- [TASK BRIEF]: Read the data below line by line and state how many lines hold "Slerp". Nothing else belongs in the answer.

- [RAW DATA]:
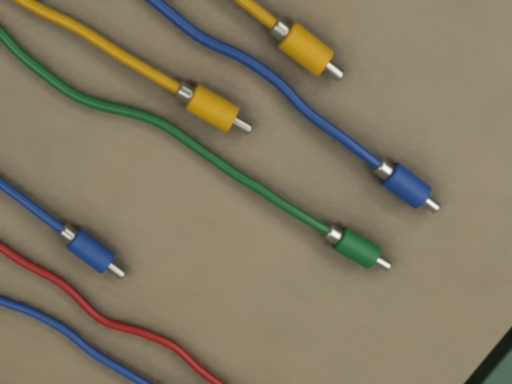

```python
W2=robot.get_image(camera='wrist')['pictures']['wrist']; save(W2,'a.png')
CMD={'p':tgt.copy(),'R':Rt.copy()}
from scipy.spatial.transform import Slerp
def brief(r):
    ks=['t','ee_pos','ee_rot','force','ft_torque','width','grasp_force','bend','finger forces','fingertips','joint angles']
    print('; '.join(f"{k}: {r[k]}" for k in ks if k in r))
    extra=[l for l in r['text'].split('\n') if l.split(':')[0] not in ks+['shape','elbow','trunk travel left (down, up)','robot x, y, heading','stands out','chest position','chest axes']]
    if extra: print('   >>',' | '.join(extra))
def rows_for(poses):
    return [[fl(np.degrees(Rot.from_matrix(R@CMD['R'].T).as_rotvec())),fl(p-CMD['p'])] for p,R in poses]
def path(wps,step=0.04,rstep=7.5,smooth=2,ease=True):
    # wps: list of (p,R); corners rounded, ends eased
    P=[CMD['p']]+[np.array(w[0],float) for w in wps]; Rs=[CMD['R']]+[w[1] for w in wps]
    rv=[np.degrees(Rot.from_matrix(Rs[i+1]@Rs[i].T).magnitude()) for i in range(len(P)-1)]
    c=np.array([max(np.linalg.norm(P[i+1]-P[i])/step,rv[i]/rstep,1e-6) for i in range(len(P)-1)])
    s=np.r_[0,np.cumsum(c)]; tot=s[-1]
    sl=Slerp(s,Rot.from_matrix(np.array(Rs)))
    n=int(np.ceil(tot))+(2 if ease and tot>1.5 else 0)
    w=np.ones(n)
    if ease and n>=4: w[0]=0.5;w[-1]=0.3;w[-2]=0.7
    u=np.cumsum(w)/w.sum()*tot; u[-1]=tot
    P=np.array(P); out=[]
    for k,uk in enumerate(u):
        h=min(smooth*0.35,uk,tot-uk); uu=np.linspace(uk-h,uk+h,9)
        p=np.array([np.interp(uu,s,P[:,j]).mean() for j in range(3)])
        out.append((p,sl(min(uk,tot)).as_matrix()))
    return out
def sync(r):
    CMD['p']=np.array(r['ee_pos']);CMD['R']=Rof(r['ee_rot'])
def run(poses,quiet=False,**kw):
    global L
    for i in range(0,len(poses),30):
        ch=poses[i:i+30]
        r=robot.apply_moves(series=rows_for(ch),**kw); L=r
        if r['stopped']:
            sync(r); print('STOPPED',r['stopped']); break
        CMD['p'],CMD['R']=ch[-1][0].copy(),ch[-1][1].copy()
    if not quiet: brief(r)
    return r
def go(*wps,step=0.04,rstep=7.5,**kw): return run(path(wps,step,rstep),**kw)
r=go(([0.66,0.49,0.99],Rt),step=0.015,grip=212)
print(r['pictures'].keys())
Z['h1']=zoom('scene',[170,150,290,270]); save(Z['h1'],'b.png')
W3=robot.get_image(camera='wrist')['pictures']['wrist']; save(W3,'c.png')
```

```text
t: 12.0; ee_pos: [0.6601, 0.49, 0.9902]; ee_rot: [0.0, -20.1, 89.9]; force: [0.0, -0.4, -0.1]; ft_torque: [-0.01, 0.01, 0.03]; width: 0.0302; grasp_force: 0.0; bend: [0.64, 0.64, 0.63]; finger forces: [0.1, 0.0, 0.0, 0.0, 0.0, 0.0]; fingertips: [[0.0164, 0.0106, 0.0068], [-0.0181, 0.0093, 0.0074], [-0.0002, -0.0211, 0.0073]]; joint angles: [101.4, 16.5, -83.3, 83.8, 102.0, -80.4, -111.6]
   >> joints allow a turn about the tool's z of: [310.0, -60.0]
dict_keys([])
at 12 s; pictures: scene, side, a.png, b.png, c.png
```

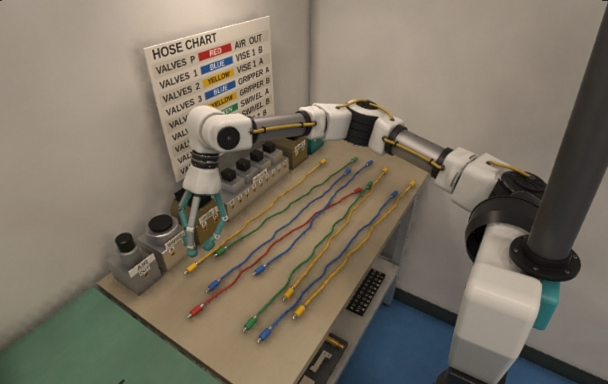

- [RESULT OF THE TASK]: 2